There is no question that I prefer to ride outside, checking out new country rather than riding inside some sandy arena that I've been to countless times. Many folks that prefer trail riding seem to speak of the arena as if it is somehow the enemy. "My horse doesn't like the arena" is a popular quote, and I myself have at times regarded riding in an arena as a waste of my time and energy, as if there was no value in such an act. 

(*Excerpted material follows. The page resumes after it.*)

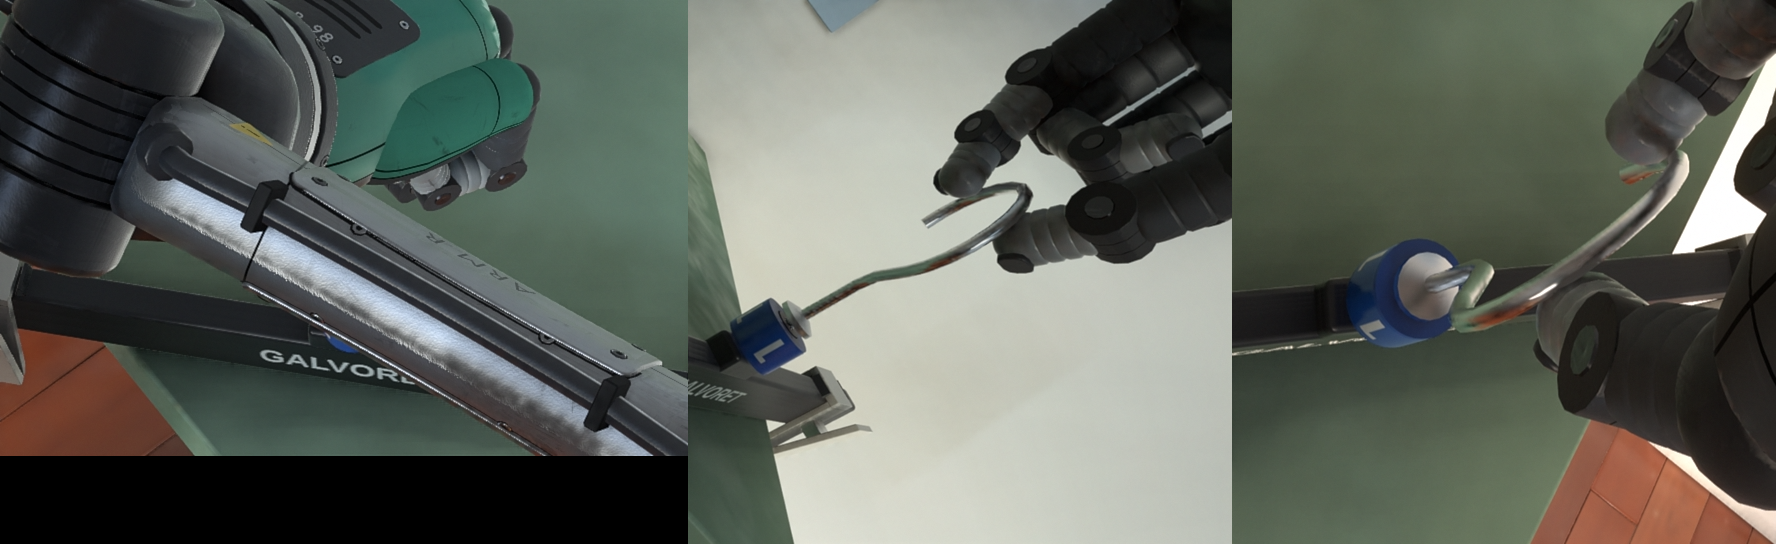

I know realize just how wrong that thought is.  Like I said earlier, I do prefer to go ride in the mountains or take one of my youngsters for a cruise around my county roads.  Just because I prefer this kind of riding does not mean that there is no value in arena riding.  Lets face it, most of us are busy with life, jobs, kids, and all kinds of other things.  When time is short, you can get a heck of a lot done in a short period of time by being willing to ride in the arena (or in your pasture, drylot, etc.). And if we are being honest with ourselves, how much are we actually teaching our horse when we go on a trail ride? Exposure is absolutely important, such as the kind of exposure a horse gets on a 10 mile mountain ride.  However, it is likely that for 9 3/4 miles of that 10 mile ride the horse is simply set on cruise control or simply following along the horse in front of it, often paying no attention whatsoever to the rider. This is why the average dude string horse doesn't really remember how to turn, stop, or even back up (which is fine for that particular setting).

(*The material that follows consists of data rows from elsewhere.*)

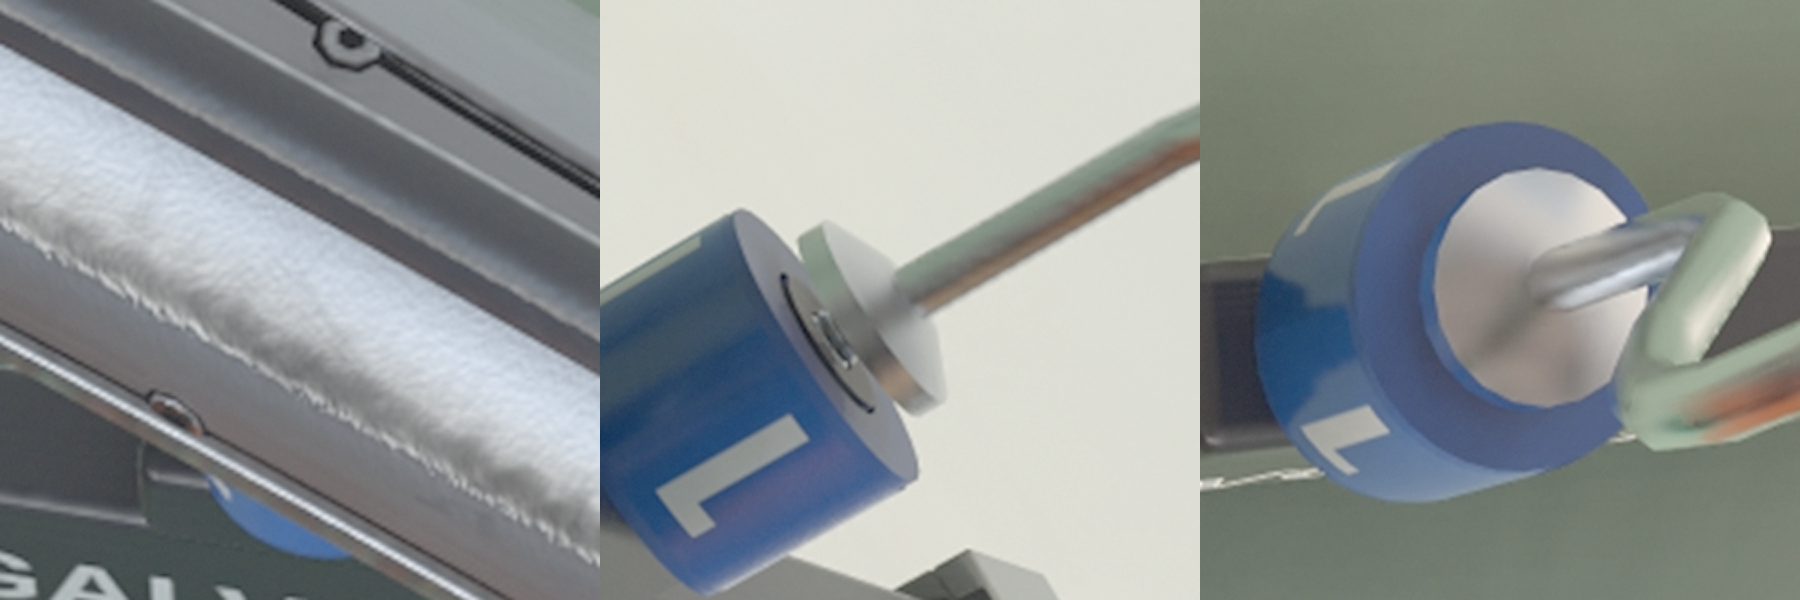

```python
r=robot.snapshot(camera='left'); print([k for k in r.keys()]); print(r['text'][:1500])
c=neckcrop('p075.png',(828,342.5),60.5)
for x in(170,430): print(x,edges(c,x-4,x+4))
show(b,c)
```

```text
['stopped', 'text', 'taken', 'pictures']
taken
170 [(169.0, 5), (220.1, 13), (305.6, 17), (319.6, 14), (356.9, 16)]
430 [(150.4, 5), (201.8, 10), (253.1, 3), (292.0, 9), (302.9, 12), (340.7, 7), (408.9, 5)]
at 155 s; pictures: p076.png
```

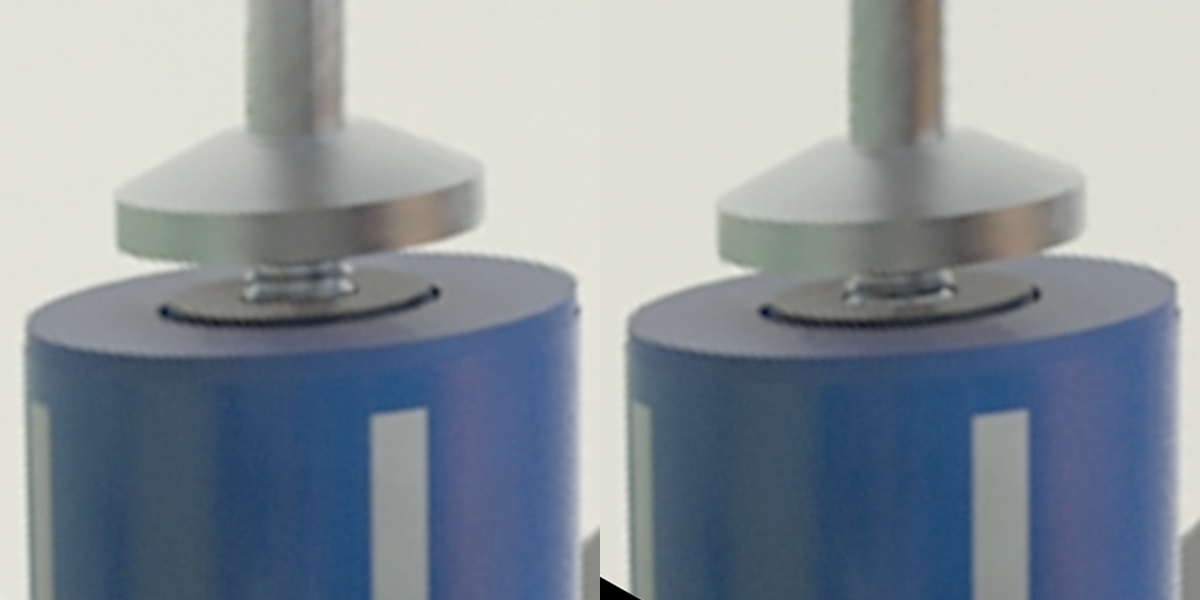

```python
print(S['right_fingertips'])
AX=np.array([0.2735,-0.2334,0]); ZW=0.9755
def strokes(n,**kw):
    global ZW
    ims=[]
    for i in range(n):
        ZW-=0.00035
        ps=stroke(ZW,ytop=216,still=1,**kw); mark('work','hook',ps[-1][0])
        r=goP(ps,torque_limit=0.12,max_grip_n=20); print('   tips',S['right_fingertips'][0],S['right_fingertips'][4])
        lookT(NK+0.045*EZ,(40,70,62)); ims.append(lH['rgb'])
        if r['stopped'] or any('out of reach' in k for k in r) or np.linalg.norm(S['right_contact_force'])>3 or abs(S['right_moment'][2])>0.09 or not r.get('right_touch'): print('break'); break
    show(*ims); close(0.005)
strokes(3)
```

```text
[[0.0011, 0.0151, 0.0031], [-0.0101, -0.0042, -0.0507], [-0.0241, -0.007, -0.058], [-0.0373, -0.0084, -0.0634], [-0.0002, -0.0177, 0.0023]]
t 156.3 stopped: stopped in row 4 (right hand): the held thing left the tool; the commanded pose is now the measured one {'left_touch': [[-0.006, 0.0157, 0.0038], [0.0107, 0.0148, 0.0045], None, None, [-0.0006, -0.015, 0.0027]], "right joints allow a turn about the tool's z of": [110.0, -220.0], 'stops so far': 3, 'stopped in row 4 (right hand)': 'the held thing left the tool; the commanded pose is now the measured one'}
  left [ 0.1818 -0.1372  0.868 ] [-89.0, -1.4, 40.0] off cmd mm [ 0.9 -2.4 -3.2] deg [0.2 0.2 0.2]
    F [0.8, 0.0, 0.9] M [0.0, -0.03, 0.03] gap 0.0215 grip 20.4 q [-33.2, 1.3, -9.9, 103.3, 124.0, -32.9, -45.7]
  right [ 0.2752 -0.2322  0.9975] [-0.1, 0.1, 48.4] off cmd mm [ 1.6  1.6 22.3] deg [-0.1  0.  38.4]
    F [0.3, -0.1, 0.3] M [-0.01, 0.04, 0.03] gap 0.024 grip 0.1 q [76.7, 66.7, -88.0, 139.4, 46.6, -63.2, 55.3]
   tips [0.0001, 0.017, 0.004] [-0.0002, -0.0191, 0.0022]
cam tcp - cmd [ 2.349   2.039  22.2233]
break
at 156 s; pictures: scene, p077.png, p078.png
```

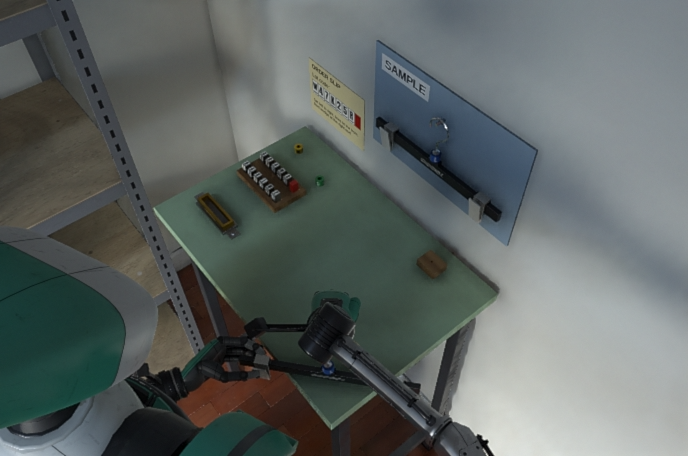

I have fairly recently changed my opinion on the benefits of riding in an arena and now realize the value of such riding.  In an arena setting, a rider can knock out literally hundreds of turns in a time frame consisting of minutes. Stops, backing, turning, side passing, stopping, backing, turning some more, and many speed control drills can be done in an arena, quite quickly at that. 

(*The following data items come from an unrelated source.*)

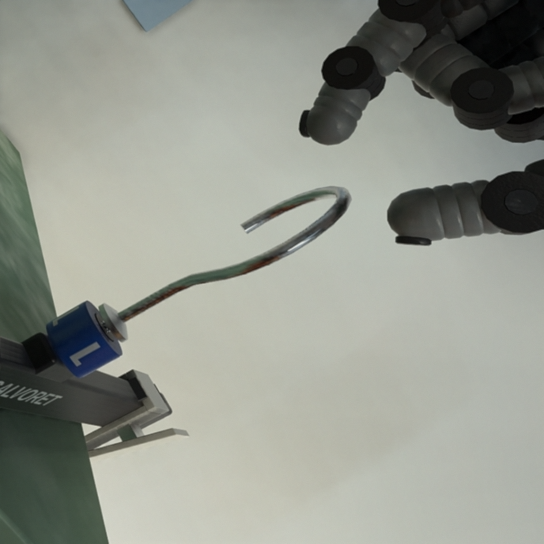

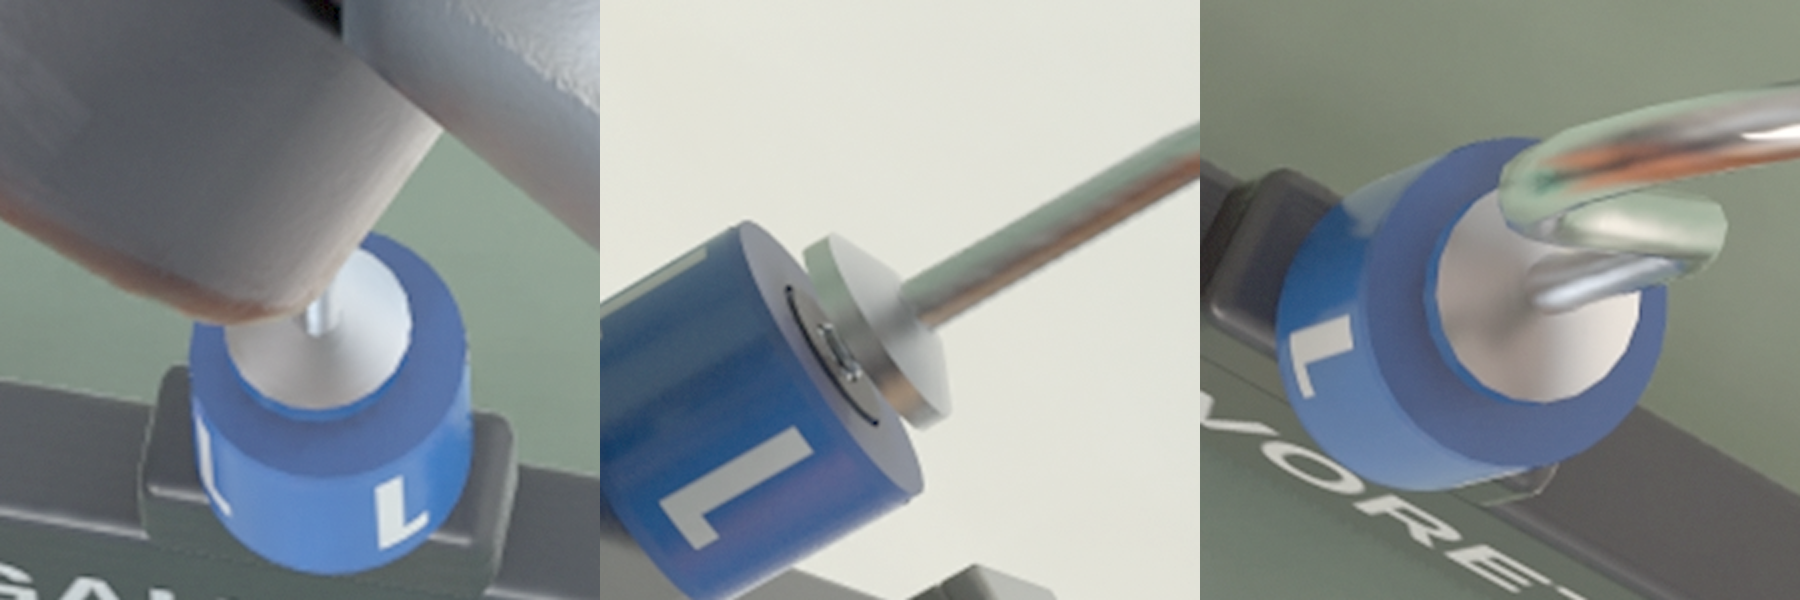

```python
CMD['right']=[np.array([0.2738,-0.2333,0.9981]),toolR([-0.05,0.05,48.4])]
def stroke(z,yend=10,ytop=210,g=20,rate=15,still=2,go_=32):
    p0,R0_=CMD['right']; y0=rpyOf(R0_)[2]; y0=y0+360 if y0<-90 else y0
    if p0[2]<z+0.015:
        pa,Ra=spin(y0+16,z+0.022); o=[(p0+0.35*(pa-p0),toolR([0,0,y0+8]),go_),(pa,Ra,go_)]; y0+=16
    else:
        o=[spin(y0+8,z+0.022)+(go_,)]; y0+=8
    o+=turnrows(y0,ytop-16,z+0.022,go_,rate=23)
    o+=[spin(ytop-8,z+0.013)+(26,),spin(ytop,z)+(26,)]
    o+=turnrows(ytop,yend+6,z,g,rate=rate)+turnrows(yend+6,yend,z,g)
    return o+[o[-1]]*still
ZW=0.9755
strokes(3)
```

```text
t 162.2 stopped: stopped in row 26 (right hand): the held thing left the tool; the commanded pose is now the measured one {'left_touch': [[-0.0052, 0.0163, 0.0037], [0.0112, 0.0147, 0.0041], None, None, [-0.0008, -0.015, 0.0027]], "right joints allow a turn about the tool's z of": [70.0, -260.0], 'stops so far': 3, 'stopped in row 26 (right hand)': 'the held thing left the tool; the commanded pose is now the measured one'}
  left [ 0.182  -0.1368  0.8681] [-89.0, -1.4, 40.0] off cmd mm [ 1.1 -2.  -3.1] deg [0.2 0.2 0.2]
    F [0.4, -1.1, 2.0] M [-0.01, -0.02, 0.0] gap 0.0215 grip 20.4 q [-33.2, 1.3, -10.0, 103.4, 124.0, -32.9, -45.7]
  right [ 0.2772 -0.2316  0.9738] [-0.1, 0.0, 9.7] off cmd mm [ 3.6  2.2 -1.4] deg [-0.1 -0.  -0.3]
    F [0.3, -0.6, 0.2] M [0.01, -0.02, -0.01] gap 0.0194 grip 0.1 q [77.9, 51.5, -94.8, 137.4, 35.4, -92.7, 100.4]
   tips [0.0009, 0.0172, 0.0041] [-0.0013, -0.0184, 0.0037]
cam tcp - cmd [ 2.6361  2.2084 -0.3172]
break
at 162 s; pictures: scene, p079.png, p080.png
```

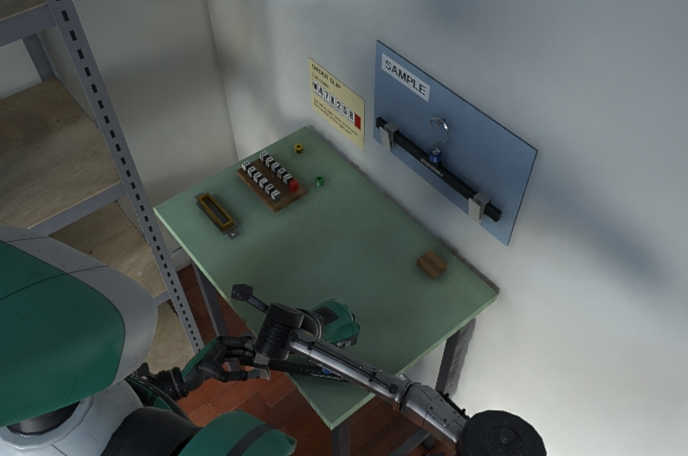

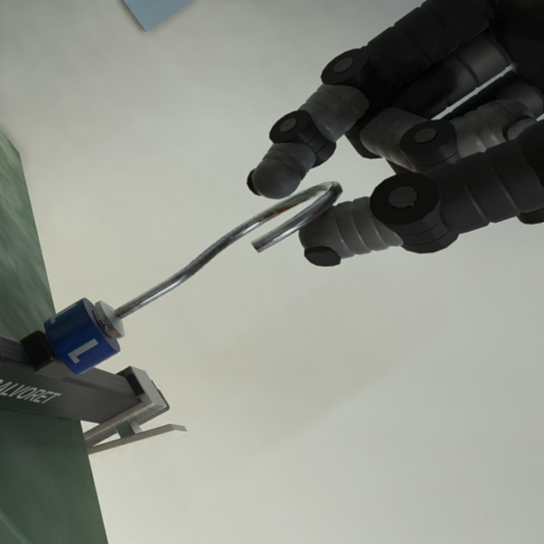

Jade as a 2 year old learning about a packsaddle and panniers within the safe confines of an arena.
The arena is also a great tool to introduce your horse to new things and ads at least some degree of safety to the process.  The horse can't really bolt to the next county and is at least confined if they throw a fit or otherwise get away from you. It is also worth noting that if you get pitched, landing in the sand can be much more forgiving than landing in the rocks.  I've landed on both, and it is my belief that the sand is much better.  Not getting pitched at all is the obvious goal, but every now and then things just seem to happen. 
The moral of the story is that we don't always have time to go on long trail rides, even if that is the type of riding that one prefers.  If the only choices due to time constraints are not riding at all and riding in an arena, than I am simply suggesting that the arena ride is far more productive than no ride.  Get creative and have a plan and the arena can be of much value.  If you get too bored, try writing the alphabet with your horse! I haven't counted them up, but that simple exersize equates to a ton of turns, backing, bending, and swinging of the shoulders and can be done quite slowly and translates well into working your horse in tight spots on the trail. Whatever you do, have fun, be safe, and remember...the arena is not the enemy!